Rodolfo Kusch describe esta diferencia en un relato bello y muy gráfico: «Cierta vez en Tiahuanaco empezó a granizar, y vi que un indio tomaba un caño y comenzaba a golpearlo con furia, mientras gritaba en aymará una serie de amenazas. Supe luego que lo hacía así porque quería ahuyentar a qowa, que es un gato causante del granizo. Se trata de una creencia muy extendida en el altiplano, según la cual este felino, que duerme junto a las fuentes, en ciertos días asciende hasta las nubes y desde ahí intenta perjudicar los sembrados. ¿Qué hubiéramos hecho nosotros ante el granizo? Nada. En cambio el indio pensaba que con el ruido lo haría cesar y ahuyentaría al felino. En cierto modo le envidie esa creencia. Porque ¿qué es una creencia? Pues la prolongación de uno mismo hacia afuera. El objeto de fe es puesto afuera, en medio de la dura realidad. Por eso el indio -porque cree- ve afuera un fenómeno vital, mientras que yo -que no creo- no veo otra cosa que un fenómeno mecánico. El indio tiene entonces una puerta abierta por donde su vida se le escapa y se convierte afuera en dioses. Posee el asombro original de los primitivos. Se asombra del granizo y se lo atribuye al felino. Pero el felino a su vez vuelve y le castiga el sembrado. Y todo constituye un ciclo cerrado. El indio entonces comienza su vida adentro de sí mismo, lleva a ésta hacia afuera y la convierte en dioses, y los dioses vuelven sobre él. El indio es así prisionero de su propia vida. Incluso le queda en todo esto el recurso de un ritmo para ganarse la voluntad de los dioses. ¿Y nosotros? También comenzamos con nuestra vida adentro de nosotros, pero no salimos. La inteligencia, la razón, la lógica nos lo impiden. Estamos solos frente al mundo, mientras que el indio está acompañado, aunque sea por qowa, el felino».

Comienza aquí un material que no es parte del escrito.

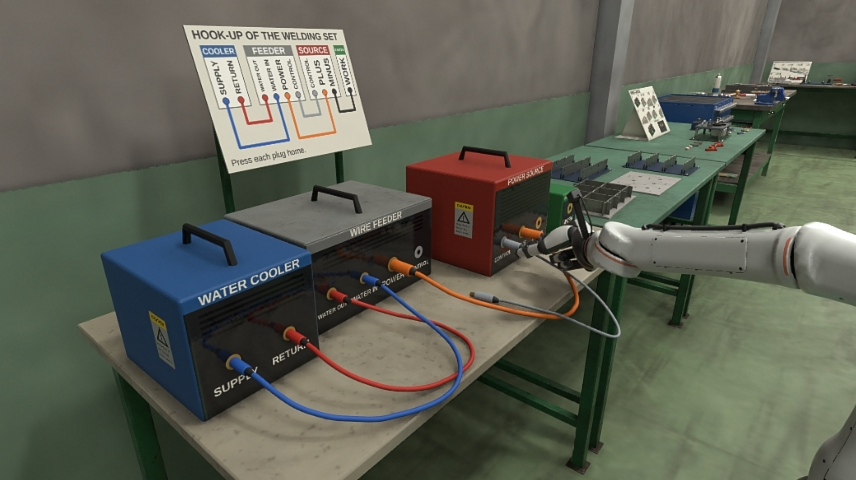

Ese «mientras que el indio está» es la médula de la cosmovisión aborigen. Los Comechingones decían que una de las cosas más tristes que nos puede pasar en la vida es no estar. Hoy mucha gente vive sin estar y algunos ni siquiera están en su muerte. En la introducción de Walden, Thoreau observa: «Fui a los bosques porque quería vivir deliberadamente, enfrentar sólo los hechos esenciales de la vida, y ver si no podía aprender lo que ella tenía que enseñar, no sea que cuando estuviera por morir descubriera que no había vivido.» No se puede no estar. No se puede perder la oportunidad de estar vivo.